In my experience, the narcissist-codependent combo[2] is a pretty common coupling. Both people have disordered personalities and tend toward the cognitive distortions that you mention. Their push-pull is unhealthy and unhappy but probably pretty familiar due to childhood traumas and upbringing, and therefore fairly stable over time.
There is also the reality of ‘reactive abuse[3] ’…when a person is pushed into a corner and sees no way out of a situation, they can behave explosively and in a very damaging way. To the outside observer who did not see the abuser’s pushing, poking, nagging, needling, pinching, spitting, slapping, etc. that led their victim to finally blow up, freak out, and dish out some punishment, it could certainly appear that the victim was the abuser.

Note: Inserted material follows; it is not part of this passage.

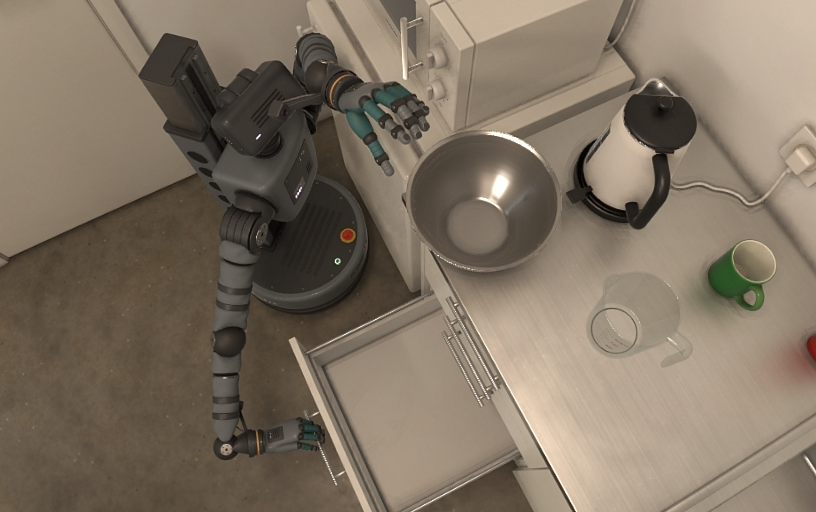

Let me just add here that we are *always* responsible for our own behavior, no matter how ugly, nasty or evil someone else has been to us, no matter whether they started it, did it first, or did it worse….your behavior is always your responsibility. There is no justification for behaving abusively or harming others. It’s very important to differentiate ourselves from narcissists by taking responsibility for our behavior and trying to do better!
Behaving in an abusive, narcissistic fashion can be a learned behavior and it’s always possible that someone who has learned such behavior can also work hard on themselves to un-learn the behavior and do better. It is a process and it can take time. A lot of the people on Quora seem to be using this site as a tool for self understanding and healing, and we are all at a different place in our learning and healing, so, yes, sometimes you’ll see people behaving badly when their base line personality is not actually disordered but very damaged. Over time, it is to be hoped that they will heal and discard these problematic mental habits and behaviors.
In the meantime, it’s helpful to hold people to account for their words and behavior, but not helpful to do so in a blaming, shaming, or name-calling way.
Thanks for your question and your observations. May you grow in health and well-being daily. Take care!